月刊・経済Trend 2008年4月号 巻頭言

少子化の現実的脅威を直視すべし

森田副会長 森田富治郎
(もりた とみじろう)

日本経団連副会長
第一生命保険会長

日本の株式市場は年初から急激な下落に見舞われた。この急落にアメリカ発のサブプライム問題が大きく関わったのは言うまでもないが、要因は決してそれだけではない。

サブプライム問題が火を吹く前から、日本経済の成長について、その力弱さと外需頼みの危うさを指摘する声は少なくなかった。そしてその反映と見るべきか、昨年の日本株は年間11%の下落という、世界の株式市場の中で一人負けとも言うべき状況を示した。昨年の日本経済には建築基準法改正問題が大きく影を落とし、これが住宅投資と設備投資のブレーキとなって、元々低調な内需を一段と冷え込ませた。その結果2007年度の実質経済成長率は、1.6%前後と、前年の2.4%より大きく落ち込む見通しである。

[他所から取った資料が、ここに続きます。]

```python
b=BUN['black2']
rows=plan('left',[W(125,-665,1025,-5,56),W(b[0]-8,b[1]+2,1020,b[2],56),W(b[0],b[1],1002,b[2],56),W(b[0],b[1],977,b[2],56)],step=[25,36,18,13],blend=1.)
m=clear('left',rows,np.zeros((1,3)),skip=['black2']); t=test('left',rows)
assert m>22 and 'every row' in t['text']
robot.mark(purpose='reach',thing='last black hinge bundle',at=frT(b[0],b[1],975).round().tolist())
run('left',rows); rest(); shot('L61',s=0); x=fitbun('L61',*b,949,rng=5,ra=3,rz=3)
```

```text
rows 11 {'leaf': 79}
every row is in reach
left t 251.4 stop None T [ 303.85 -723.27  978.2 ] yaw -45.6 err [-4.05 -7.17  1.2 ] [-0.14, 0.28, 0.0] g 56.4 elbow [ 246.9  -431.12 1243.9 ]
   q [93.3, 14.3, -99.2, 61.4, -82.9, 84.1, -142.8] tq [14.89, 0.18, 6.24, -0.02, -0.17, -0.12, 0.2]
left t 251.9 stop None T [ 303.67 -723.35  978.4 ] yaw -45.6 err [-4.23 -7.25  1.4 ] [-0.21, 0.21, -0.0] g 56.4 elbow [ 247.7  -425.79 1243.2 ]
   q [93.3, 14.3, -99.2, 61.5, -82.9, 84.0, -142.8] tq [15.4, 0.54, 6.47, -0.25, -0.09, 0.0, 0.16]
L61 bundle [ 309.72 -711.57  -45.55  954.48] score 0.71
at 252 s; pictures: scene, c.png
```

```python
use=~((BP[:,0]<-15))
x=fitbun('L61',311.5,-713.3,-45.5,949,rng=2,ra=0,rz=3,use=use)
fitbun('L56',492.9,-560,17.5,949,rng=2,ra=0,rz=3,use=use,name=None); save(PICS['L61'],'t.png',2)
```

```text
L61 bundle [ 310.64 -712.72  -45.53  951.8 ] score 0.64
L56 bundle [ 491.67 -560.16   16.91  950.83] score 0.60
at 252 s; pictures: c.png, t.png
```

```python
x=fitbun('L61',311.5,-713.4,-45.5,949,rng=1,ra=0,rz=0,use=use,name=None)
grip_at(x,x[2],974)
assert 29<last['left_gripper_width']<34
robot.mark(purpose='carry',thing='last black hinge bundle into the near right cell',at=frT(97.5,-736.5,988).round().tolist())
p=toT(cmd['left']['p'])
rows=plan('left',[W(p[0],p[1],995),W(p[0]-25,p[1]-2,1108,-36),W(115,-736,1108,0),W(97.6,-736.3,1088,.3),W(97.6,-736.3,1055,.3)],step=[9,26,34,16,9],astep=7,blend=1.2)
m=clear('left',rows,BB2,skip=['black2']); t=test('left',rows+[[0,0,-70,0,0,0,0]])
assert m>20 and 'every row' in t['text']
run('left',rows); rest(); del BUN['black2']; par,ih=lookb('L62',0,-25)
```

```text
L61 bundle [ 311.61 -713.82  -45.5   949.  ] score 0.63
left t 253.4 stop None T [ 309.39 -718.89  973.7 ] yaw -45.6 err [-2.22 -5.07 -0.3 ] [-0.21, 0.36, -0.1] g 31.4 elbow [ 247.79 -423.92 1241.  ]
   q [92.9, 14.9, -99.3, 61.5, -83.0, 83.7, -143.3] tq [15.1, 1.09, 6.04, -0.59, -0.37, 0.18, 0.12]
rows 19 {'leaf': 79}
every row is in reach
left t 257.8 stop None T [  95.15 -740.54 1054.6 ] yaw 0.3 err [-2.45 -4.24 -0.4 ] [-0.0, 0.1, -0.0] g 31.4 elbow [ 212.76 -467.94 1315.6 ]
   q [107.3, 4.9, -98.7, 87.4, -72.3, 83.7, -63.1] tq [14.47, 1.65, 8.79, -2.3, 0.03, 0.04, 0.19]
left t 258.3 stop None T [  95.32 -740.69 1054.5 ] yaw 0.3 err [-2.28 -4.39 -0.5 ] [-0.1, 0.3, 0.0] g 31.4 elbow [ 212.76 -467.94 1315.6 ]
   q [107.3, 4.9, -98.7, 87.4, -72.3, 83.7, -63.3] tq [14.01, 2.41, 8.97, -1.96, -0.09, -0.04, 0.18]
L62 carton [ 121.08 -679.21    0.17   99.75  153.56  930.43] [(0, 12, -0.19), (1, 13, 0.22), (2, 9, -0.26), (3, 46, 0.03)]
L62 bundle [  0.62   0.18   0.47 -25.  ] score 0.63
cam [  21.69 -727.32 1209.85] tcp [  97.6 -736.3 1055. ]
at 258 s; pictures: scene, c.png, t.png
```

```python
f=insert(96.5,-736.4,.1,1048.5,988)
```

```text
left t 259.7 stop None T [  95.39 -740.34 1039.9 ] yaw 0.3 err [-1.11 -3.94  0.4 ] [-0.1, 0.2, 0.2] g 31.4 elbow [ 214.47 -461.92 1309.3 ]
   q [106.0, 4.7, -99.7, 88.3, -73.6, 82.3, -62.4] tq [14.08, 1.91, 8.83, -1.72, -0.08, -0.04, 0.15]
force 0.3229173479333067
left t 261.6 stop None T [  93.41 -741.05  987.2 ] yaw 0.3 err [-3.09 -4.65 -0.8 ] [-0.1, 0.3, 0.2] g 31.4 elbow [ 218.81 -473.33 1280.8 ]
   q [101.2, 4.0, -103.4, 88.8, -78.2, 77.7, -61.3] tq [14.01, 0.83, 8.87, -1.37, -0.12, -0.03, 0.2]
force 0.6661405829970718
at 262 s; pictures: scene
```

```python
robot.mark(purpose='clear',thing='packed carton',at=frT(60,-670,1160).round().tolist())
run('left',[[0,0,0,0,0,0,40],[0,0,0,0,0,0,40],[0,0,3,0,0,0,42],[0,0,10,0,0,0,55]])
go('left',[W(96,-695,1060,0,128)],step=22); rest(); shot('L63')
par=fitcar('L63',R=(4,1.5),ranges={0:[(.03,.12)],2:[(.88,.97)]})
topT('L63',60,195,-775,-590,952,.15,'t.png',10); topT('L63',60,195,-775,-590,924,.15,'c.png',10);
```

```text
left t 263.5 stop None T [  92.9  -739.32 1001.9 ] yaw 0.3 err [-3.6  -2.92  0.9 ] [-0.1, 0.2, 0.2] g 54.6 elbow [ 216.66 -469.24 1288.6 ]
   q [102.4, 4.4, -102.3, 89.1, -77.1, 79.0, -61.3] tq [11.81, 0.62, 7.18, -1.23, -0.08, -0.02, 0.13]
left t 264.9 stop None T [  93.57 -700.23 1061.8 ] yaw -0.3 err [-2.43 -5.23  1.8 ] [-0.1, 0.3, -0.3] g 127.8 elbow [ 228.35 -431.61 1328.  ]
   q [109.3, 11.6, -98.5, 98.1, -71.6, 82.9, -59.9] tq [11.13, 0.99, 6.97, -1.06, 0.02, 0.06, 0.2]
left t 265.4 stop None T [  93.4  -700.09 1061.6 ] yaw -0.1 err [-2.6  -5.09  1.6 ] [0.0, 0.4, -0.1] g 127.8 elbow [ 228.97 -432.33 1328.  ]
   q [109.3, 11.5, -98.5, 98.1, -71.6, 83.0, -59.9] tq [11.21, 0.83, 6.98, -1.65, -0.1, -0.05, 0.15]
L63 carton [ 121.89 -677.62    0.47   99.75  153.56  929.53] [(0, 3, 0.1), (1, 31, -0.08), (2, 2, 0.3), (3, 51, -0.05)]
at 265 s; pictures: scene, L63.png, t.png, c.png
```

こういう特殊要因を除いても、日本の内需の弱さは否定できず、これが、2002年2月以降成長局面を続けているといいながら、いまだにデフレを脱却できないことの根本的要因でもあろう。要するに、最近の日本株式市場の動揺と、同時に進行した金利、為替の変動には、サブプライム問題の下に内需停滞という日本経済の構造問題が存在するのである。

内需停滞の最も重要な要因は、端的に言って少子化問題である。日本の生産年齢人口は、1996年から減少に転じた。そして早くも翌97年から、全国百貨店・スーパーの売上高(既存店ベース)が前年比マイナスに転じ、また、食品・飲料等生活必需品の売上伸び悩み、国内新車販売の減少等、個人消費には下方圧力がかかり続けているのである。そしてこの圧力は生産年齢人口減少のスピードアップに伴って、なお急速に増していくのは必至である。

今後の成長戦略は、この点を正面から見据えるものでなければ、実効性を持ち得ないであろう。併せて、問題の甚だしい困難化を防ぐために、改めて少子化対策そのものに、腰を据えた取り組みを行わなければならない。